Dziś po Los Angeles jeździ 2,2 tys. autobusów które są napędzane CNG. To efekt wymiany taboru na bardziej ekologiczny, dokonywanej sukcesywnie w latach 90–tych. W zbliżającej się dekadzie tamtejszych pasażerów czeka kolejna zmiana jakościowa jeśli chodzi o napęd transportu publicznego.
Póki co po Los Angeles jeździ pięć elektrobusów. Jak informuje „Los Angeles Times”, na czwartkowym posiedzeniu zarządu przegłosowano zelektryfikowanie dwóch tamtejszych linii BRT. 60 autobusów na Silver Line, a także urządzenia do ładowania dostarczy chiński producent BYD, który zarobi za to 66 mln dol.
Z kolei 35 pojazdów na Orange Line dostarczy amerykański producent New Flyer. Elektryfikacja tej linii będzie kosztowała 72 mln dol. z czego autobusy mają kosztować ok. 50 mln dol. a ładowarki blisko 8 mln. Według zapowiedzi Silver Line ma być gotowa w 2021 r., a Orange Line rok wcześniej. Z nowo zakupionymi pojazdami flota elektryczna w Los Angeles wciąż będzie stanowiła ledwie 5 proc. całej floty autobusowej w Los Angeles, ale równocześnie flota elektrobusowa w Kalifornii powiększy się dwukrotnie.
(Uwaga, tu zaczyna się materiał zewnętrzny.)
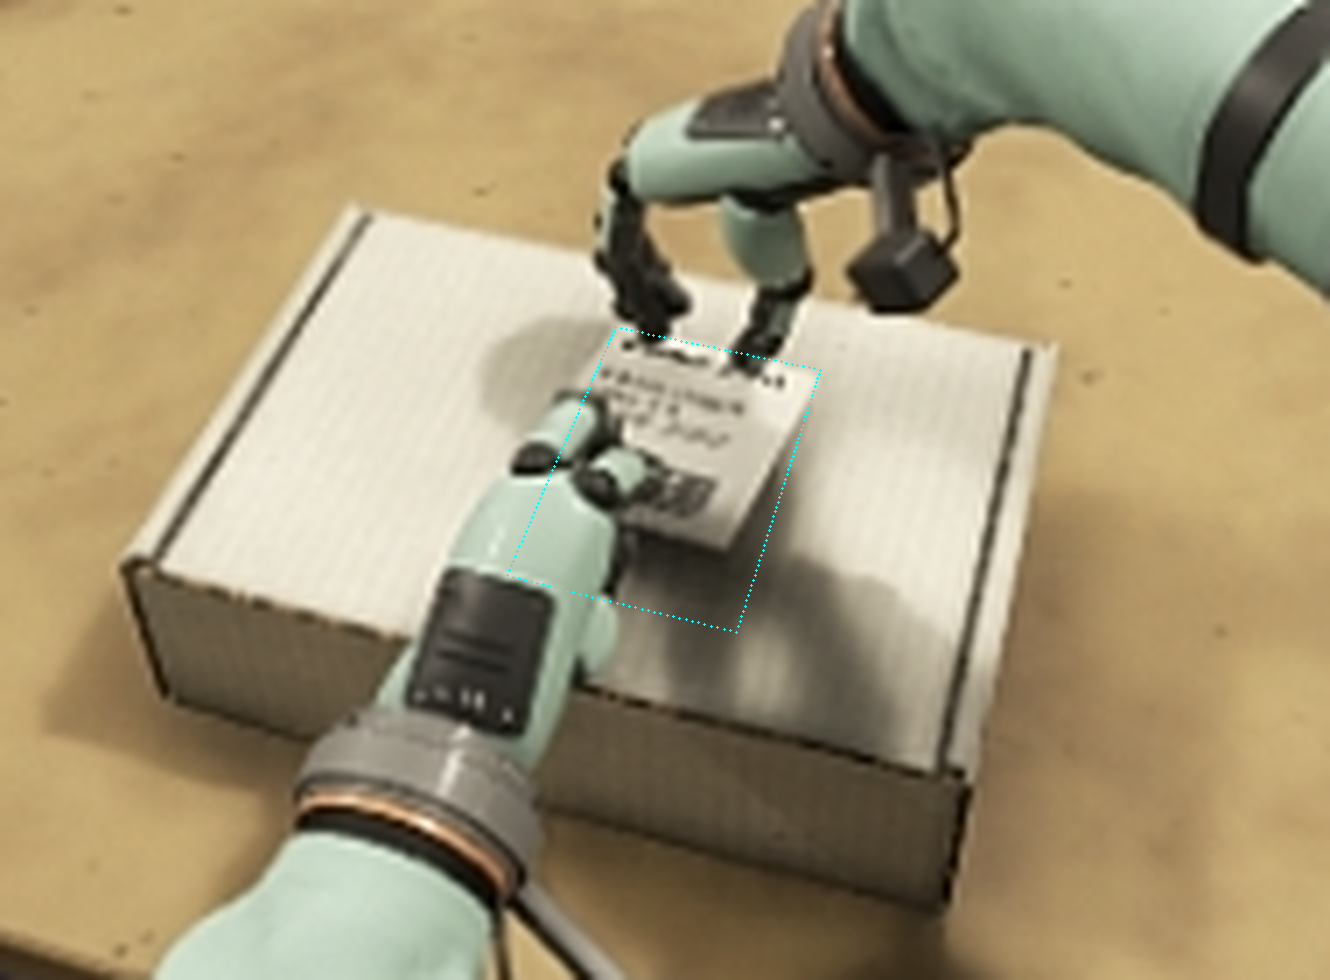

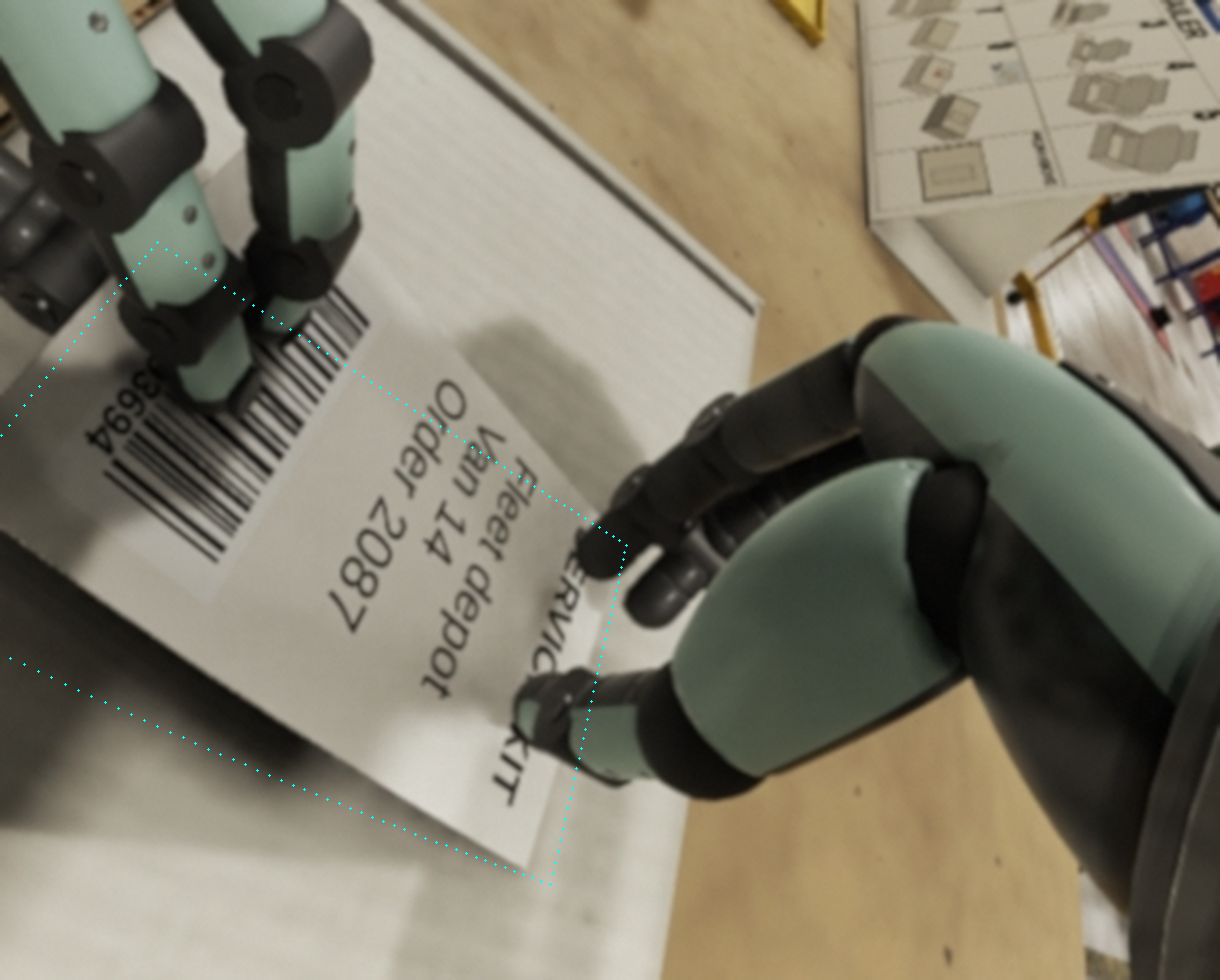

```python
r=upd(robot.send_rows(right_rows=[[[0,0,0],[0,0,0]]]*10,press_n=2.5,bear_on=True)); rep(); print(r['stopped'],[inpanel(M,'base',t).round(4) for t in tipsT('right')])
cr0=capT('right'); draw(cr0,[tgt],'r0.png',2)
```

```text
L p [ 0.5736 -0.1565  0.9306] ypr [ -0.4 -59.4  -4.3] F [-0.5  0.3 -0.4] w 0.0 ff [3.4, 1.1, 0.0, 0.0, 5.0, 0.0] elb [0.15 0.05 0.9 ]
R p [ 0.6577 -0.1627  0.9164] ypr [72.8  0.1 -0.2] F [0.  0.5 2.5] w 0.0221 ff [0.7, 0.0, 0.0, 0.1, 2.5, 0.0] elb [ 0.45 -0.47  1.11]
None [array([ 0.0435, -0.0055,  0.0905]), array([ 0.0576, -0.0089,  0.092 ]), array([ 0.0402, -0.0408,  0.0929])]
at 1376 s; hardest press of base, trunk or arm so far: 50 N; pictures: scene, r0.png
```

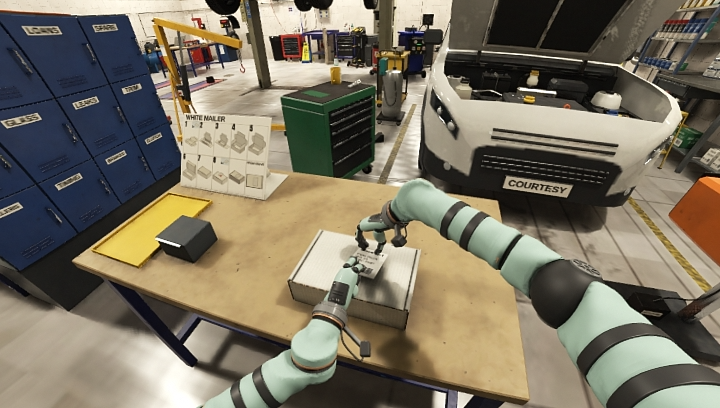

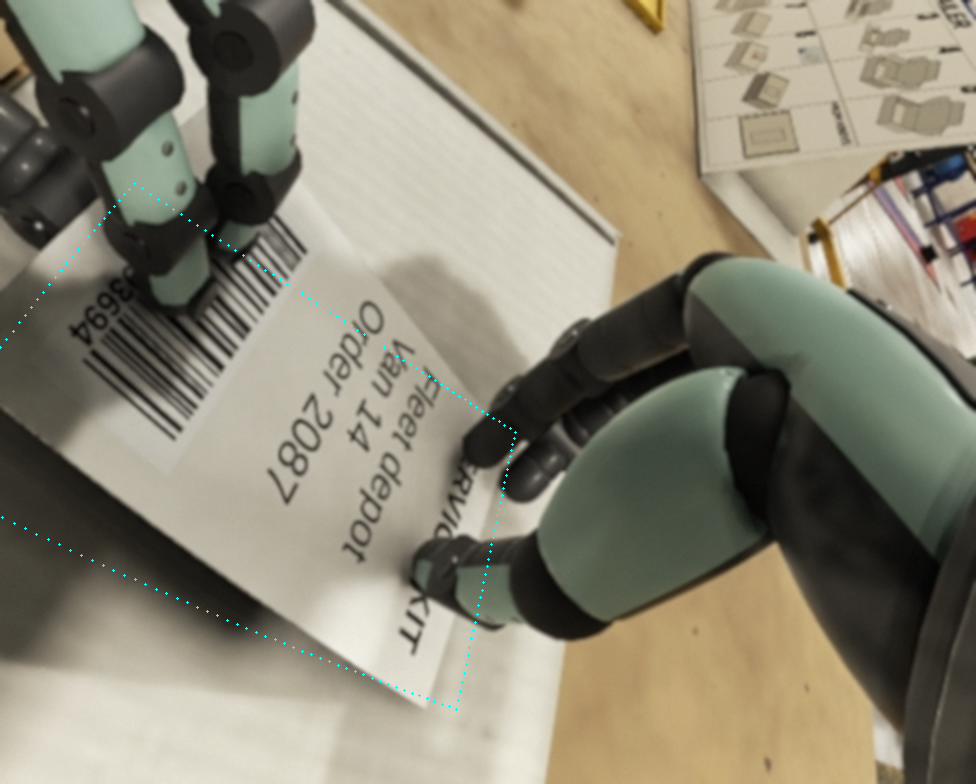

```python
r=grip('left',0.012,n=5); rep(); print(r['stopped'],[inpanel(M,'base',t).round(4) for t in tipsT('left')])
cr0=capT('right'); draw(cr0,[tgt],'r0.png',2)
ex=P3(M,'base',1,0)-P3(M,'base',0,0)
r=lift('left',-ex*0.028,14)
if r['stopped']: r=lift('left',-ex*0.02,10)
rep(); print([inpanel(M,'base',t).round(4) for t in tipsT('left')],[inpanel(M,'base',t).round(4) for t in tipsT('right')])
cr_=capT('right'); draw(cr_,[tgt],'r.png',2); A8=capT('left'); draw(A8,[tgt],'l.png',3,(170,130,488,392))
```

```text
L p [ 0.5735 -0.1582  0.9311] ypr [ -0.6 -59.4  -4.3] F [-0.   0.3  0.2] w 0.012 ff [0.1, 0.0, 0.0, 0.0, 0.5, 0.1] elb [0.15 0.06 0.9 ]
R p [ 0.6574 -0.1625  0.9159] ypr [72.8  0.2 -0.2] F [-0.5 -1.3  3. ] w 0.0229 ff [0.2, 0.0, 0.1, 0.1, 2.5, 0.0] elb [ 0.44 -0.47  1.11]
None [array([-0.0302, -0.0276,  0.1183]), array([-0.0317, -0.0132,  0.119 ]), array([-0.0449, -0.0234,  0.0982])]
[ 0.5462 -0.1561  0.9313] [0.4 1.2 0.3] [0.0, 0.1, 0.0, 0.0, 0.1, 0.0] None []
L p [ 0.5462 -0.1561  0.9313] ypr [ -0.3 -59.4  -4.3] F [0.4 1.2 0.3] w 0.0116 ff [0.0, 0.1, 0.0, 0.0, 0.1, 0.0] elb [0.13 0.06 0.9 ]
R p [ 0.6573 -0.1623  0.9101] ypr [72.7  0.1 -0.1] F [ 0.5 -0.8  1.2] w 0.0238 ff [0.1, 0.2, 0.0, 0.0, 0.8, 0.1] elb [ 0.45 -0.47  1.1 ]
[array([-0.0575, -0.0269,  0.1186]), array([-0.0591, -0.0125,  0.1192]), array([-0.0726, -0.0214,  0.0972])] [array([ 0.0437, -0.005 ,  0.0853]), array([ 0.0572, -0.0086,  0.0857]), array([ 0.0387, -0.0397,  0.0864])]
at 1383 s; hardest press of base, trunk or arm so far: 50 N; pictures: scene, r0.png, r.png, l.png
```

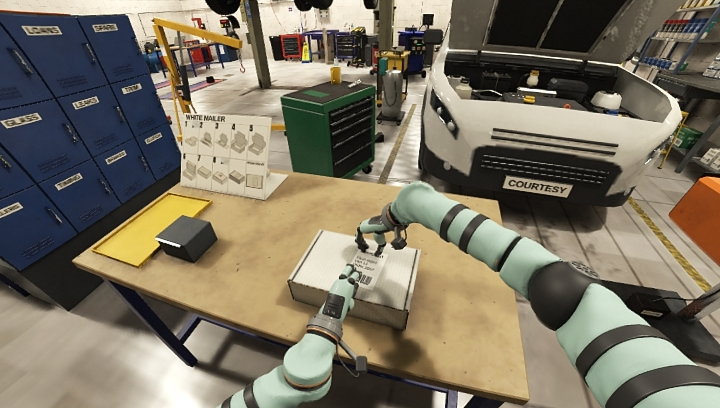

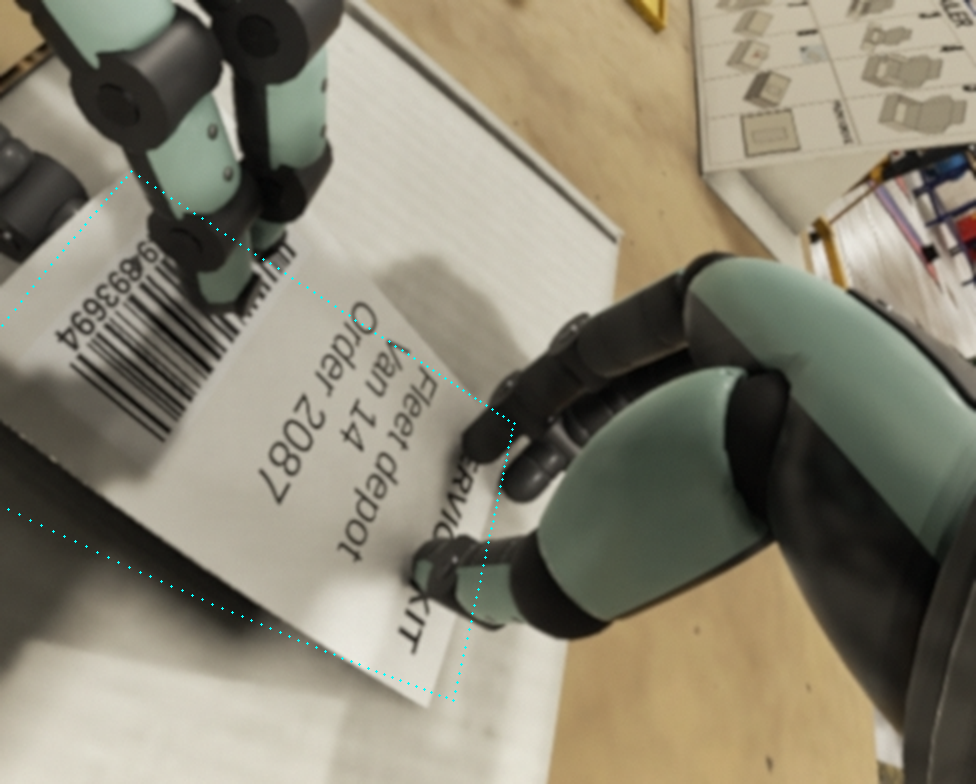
Jednocześnie szefowie Metro przegłosowali przeznaczenie 26,5 mln dol. na kontrakt z firmą Cummins Westport, która ma opracować i dostarczyć nowy model silników na CNG, określanych jako „bliskie zeru” (chodzi rzecz jasna o emisję spalin). Mają stanowić etap przejściowy, zanim cała flota przestawi się na zeroemisyjność.